“你是誰?”艾蕾卡好奇地問,她真正想問的,是你為什麼和我長得一模一樣?
“我是……”‘艾蕾卡’顯然覺得這種姿態不對,她轉動了一下身子說,“能不能先將我解開?”
“你以為我是笨蛋嗎?”艾蕾卡指了指繩索說,“你身上充斥著諸多謎團,更別說你身上還沒有被包紮的傷口我見過,只有被袖劍割傷才會留下這樣淺度又難止血的傷口。馬修是不會用這種武器的,袖劍這種武器,放眼大陸用的人物也就那麼幾個,也就是說這是盧恩留下的。

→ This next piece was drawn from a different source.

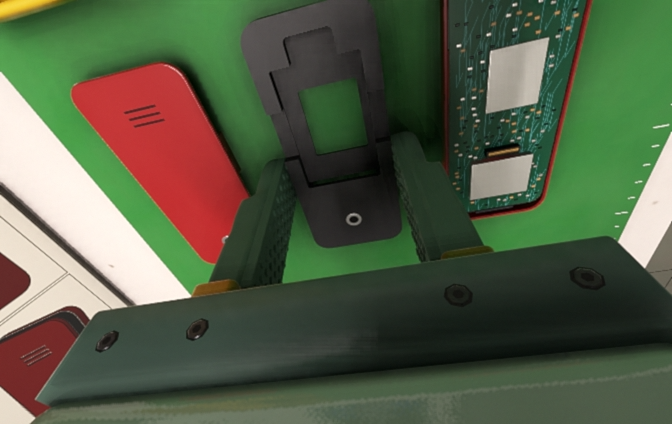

”
艾蕾卡的眼睛匯總暴露出兇相,“盧恩從來不會主動招惹別人,是你對他做了什麼,才會導致他攻擊你的吧?”
另一邊,陳真月也想不到更好的辦法,是要追下去還是留下來。
他只是聽說過壁畫大廳的大名,從來沒有見識過。
眼下一個絕好的,窺覷古代秘密的機會擺在眼前,就算是陳真月也出現了絲毫的猶豫。
這時,陳真月聽到了艾蕾卡的責令聲,才想起來外面有兩個面目相仿的存在。
如果在場的人員中有可可或者莫德雷,就會注意到她就是那個毀了鑄刻師工會的操縱青玉的傢伙。
很可惜,馬修只看過身披斗篷的她,並沒有見過真身。
猶豫了片刻,陳真月拉動馬修往外面走。
如果沒有今天早上的伐木機,陳真月絕對要跟在盧恩屁股後面。
過了半天后,陳真月仔細地想過了。盧恩那廝是個驕傲的傢伙,自己出現的話嘴上不說,心裡也會有疙瘩的吧?
既然是盧恩的宿命,就讓他自己去終結吧。
眼下還有一個問題要解決。艾蕾卡和盧恩一樣,就算身體會服從,心底的疙瘩也是難以消除的。
更別說陳真月在聽到艾蕾卡的解讀後,覺得這也是一個麻煩。
安戈洛使者從來沒有告訴自己,有這樣的亂入者。
陳真月又努力地嗅了嗅,她身上有很薄弱的味道,是安戈洛使者的味道。零之刻印明顯就是她釋放出來的,現在只有一個解釋——安戈洛使者並不在乎她了。
眼前這個與艾蕾卡長相完全相同的傢伙,被當成了棄子。
過了半分鐘,陳真月看著與艾蕾卡完全相似的面孔開口說,“說出你的真實身份,我們也趕時間。”
如果沒有經歷豺狼人的事件,估計‘艾蕾卡’還會倔強地隱瞞。
就像無面者被古神的僕從所操縱,豺狼人就是安戈洛使者的奴僕。只要霍格一日在使者的手上,這些豺狼人就永遠是被奴役的狀態。
至於現在……已經被使者拋棄的她還有資格選嗎?
‘艾蕾卡’幽幽地嘆了一口氣,自己有一個致命的把柄在使者手上。無論是什麼樣的理由,她都不能說出安戈洛使者真實的意圖。
“我是青玉德,身上沒有任何的卡片,你把我解開也沒有問題。”‘艾蕾卡’朝著馬修努了努嘴說,“再說了,兩名高階戰士和一名獵人在這裡,距離又這麼近,擔心的不應該是我嗎?”
“抱歉,我不知道你說的是真話還是假話。”陳真月頓了頓說,“如果不是考慮到現在的狀況,將你帶走是最妥當的做法。”
“你們就這麼聊開了,俺們難道不去追盧恩嗎?”馬修看著似乎想要探究事情原委的二人猶豫道。他用好奇的目光看了一樣,發現這兩個人似乎一點也不擔心盧恩的安危,這是無知,還是信任,馬修一點也不清楚。
‘艾蕾卡’用惡狠狠的眼神剮了馬修一眼,她長舒了一口氣說,“我奉命取走這裡的第六個盒子,如果失敗的話,就會被滅口。”
“你的上一級是誰?”艾蕾卡似乎一點也不擔心盧恩,她急忙問道。
“這一點我不能說,至於我的真實名字……在陰影中生活的蛾子,有見光的機會嗎?”